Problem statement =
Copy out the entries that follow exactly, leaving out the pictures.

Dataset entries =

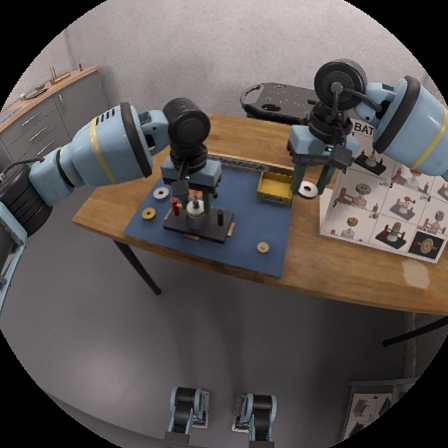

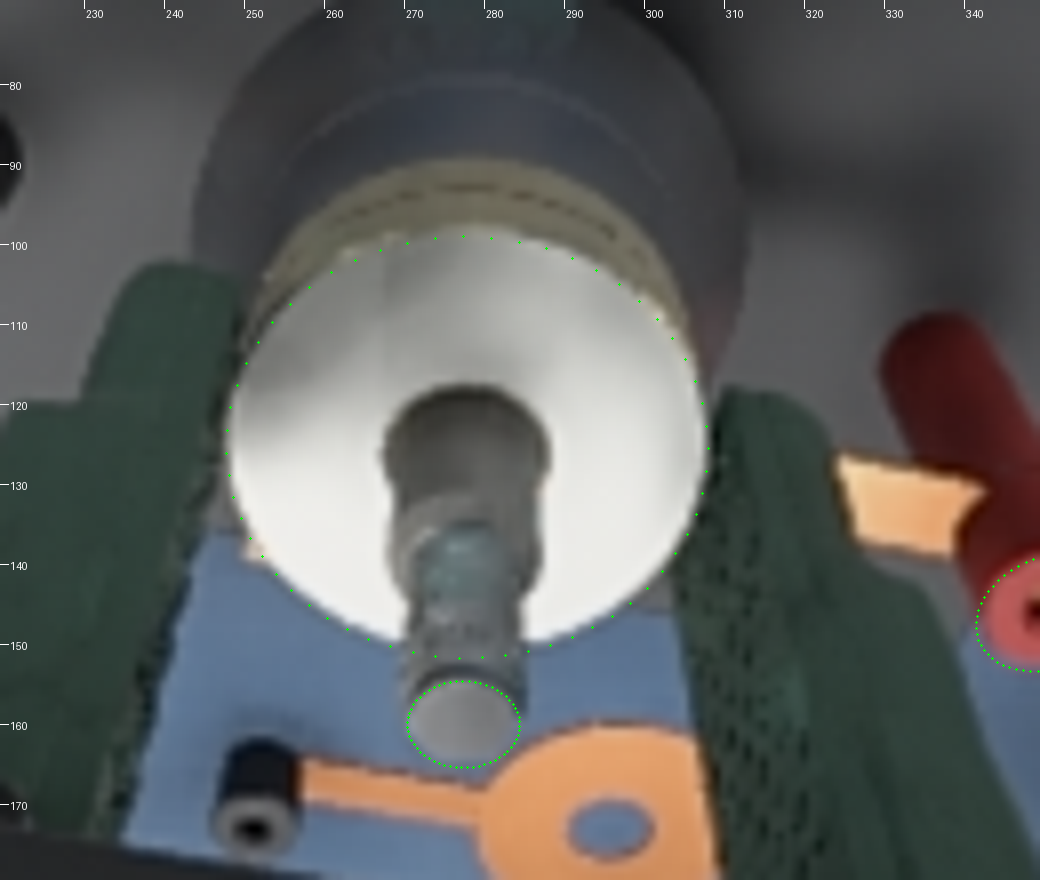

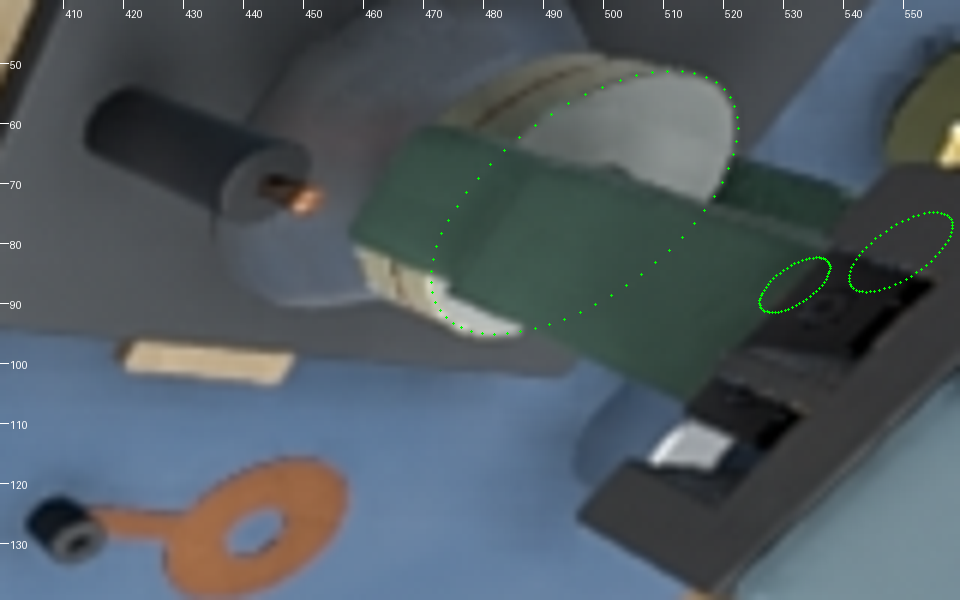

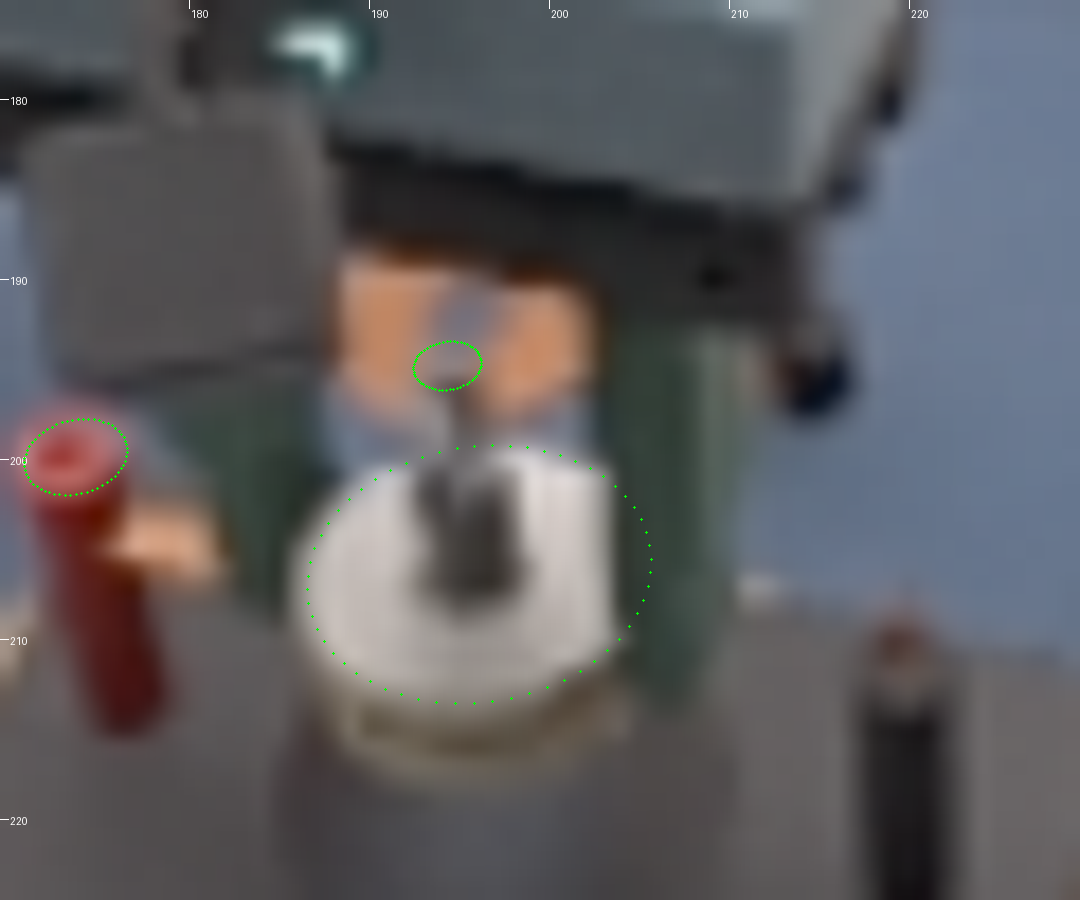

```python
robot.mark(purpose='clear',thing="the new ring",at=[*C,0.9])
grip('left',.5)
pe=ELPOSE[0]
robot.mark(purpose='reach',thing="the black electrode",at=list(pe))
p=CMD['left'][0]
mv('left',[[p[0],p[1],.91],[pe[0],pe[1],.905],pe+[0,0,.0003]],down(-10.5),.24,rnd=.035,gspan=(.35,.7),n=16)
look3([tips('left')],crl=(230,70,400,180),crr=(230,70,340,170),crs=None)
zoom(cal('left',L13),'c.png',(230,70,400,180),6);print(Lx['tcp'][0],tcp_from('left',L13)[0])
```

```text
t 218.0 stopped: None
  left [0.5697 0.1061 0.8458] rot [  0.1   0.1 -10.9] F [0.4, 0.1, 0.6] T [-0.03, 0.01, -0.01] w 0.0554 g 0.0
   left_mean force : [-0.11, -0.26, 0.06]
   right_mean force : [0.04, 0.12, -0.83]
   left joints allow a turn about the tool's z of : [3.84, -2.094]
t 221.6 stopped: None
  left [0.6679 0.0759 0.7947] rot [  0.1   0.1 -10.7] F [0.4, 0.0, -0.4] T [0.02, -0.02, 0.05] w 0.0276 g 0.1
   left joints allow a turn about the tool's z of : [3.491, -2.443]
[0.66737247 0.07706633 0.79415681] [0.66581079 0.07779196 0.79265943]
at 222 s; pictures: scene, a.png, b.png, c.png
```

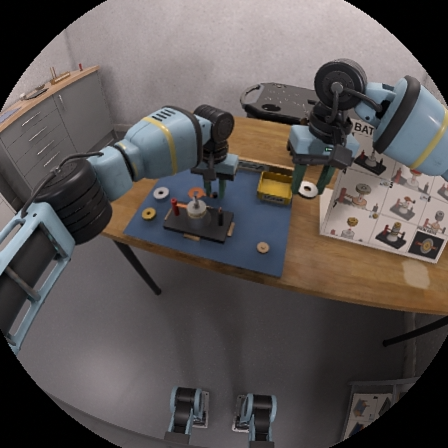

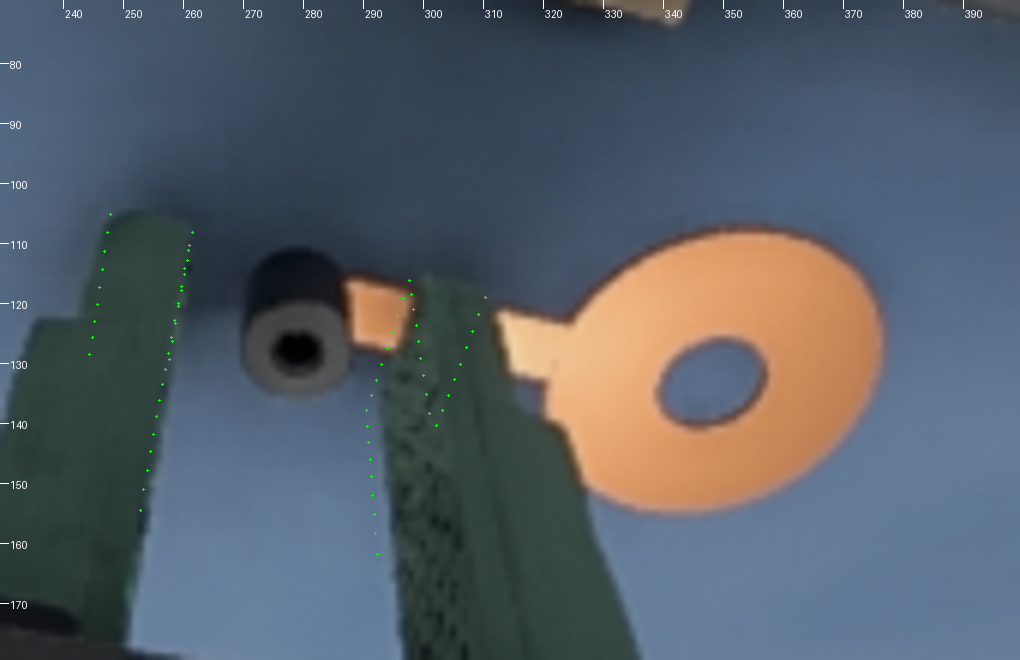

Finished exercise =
```python
robot.mark(purpose='clear',thing="the new ring",at=[*C,0.9])
grip('left',.5)
pe=ELPOSE[0]
robot.mark(purpose='reach',thing="the black electrode",at=list(pe))
p=CMD['left'][0]
mv('left',[[p[0],p[1],.91],[pe[0],pe[1],.905],pe+[0,0,.0003]],down(-10.5),.24,rnd=.035,gspan=(.35,.7),n=16)
look3([tips('left')],crl=(230,70,400,180),crr=(230,70,340,170),crs=None)
zoom(cal('left',L13),'c.png',(230,70,400,180),6);print(Lx['tcp'][0],tcp_from('left',L13)[0])
```

```text
t 218.0 stopped: None
  left [0.5697 0.1061 0.8458] rot [  0.1   0.1 -10.9] F [0.4, 0.1, 0.6] T [-0.03, 0.01, -0.01] w 0.0554 g 0.0
   left_mean force : [-0.11, -0.26, 0.06]
   right_mean force : [0.04, 0.12, -0.83]
   left joints allow a turn about the tool's z of : [3.84, -2.094]
t 221.6 stopped: None
  left [0.6679 0.0759 0.7947] rot [  0.1   0.1 -10.7] F [0.4, 0.0, -0.4] T [0.02, -0.02, 0.05] w 0.0276 g 0.1
   left joints allow a turn about the tool's z of : [3.491, -2.443]
[0.66737247 0.07706633 0.79415681] [0.66581079 0.07779196 0.79265943]
at 222 s; pictures: scene, a.png, b.png, c.png
```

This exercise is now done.